Es triste decirlo pero es la cruda realidad que se vive en Venezuela, o mejor dicho que vivimos los asalariados, con particular gravedad quienes laboramos para la administración pública y percibimos algo más que un sueldo mínimo. Y no se puede hacer referencia a un sueldo como tal, considerando que con el mísero ingreso que recibimos cada quincena, a duras penas podemos comprar algunos alimentos y poco más. Un salario, aunque sea el mínimo, debería al menos satisfacer en parte ciertas necesidades materiales, sociales e intelectuales tanto del trabajador como de su familia más cercana (como sus hijos); debería equivaler aproximadamente al costo de la canasta básica, según se expone en la propia constitución venezolana, específicamente en el artículo 91.

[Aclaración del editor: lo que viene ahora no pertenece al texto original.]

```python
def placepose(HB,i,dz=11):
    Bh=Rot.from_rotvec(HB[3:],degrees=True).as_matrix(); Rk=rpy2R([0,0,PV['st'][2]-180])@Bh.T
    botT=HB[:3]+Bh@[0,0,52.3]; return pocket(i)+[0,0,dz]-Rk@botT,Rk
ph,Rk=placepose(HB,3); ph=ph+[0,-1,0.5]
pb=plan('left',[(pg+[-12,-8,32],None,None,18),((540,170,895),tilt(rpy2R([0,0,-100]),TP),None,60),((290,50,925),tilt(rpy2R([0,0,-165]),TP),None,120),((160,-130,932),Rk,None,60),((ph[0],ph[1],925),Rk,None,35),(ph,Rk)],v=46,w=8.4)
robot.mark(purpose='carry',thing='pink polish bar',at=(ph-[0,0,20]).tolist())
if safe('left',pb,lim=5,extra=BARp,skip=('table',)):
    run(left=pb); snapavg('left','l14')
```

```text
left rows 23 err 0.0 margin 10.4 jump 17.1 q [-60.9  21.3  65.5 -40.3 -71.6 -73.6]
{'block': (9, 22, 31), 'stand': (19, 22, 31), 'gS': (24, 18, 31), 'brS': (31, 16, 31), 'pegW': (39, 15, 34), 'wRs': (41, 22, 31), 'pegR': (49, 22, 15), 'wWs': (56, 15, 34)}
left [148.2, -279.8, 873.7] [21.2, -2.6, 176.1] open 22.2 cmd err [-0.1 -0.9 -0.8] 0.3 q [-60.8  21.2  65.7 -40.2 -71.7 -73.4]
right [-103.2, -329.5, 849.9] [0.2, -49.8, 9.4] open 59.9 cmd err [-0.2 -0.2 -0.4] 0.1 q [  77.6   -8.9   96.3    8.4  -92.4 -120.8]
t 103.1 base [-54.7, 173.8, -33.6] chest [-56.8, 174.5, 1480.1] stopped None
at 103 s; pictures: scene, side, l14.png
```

Entonces, ¿cómo se puede denominar al ingreso que percibimos los asalariados en Venezuela? Sin lugar a dudas se trata de una especie de colaboración que dan los patronos del sector público y del privado a los explotados de turno; una miserable “limosna” que aquellos justifican (irracional y perversamente), hoy día, por los efectos económicos de la pandemia por COVID-19, derivados de la cuarentena y la semiparalización económica global. Pudiera incluso señalarse, sin exagerar, que somos algo así como unos indigentes laborales, que trabajamos no para vivir con dignidad, sino para sobrevivir como mejor podamos. Ciertamente hay una situación económica extremadamente compleja tanto en Venezuela como en el resto del mundo, pero ni la élite política ni el alto empresariado de la nación caribeña, sufren de manera relevante las consecuencias negativas de la crisis global, que sí recaen con todo su peso sobre los pobres.
De manera que en Venezuela, un país rico en recursos de todo tipo, irónicamente la mayoría de su población vive en situación de pobreza y de miseria, percibiendo los asalariados no un sueldo como tal sino una especie de colaboración mísera, que no alcanza ni de cerca para satisfacer las necesidades básicas del trabajador y de su familia más cercana. Vivimos prácticamente en la indigencia aún como fuerza productiva, mientras que el alto funcionariado público exige nuestro sacrificio económico, en nombre de una seudorevolución en tiempos de coronavirus, con la pandemia de COVID-19 como excusa nefasta. Funcionariado para el que el artículo 91 de la constitución importa nada o casi nada, debido obviamente a que no ve afectado su bolsillo, tanto por sus ingresos salariales como por las entradas derivadas de diversas actividades oscuras e ilícitas.
Por cierto, ya que dicho artículo representa un derecho constitucional de los trabajadores en Venezuela, incumplido y violado abiertamente, no es descabellado introducir una demanda masiva laboral contra el Gobierno de Maduro, actual dirigente del Estado venezolano. En tal sentido ya algunos han planteado llevar a cabo este procedimiento jurídico, si bien es poco probable un resultado exitoso en el marco burgués del sistema judicial.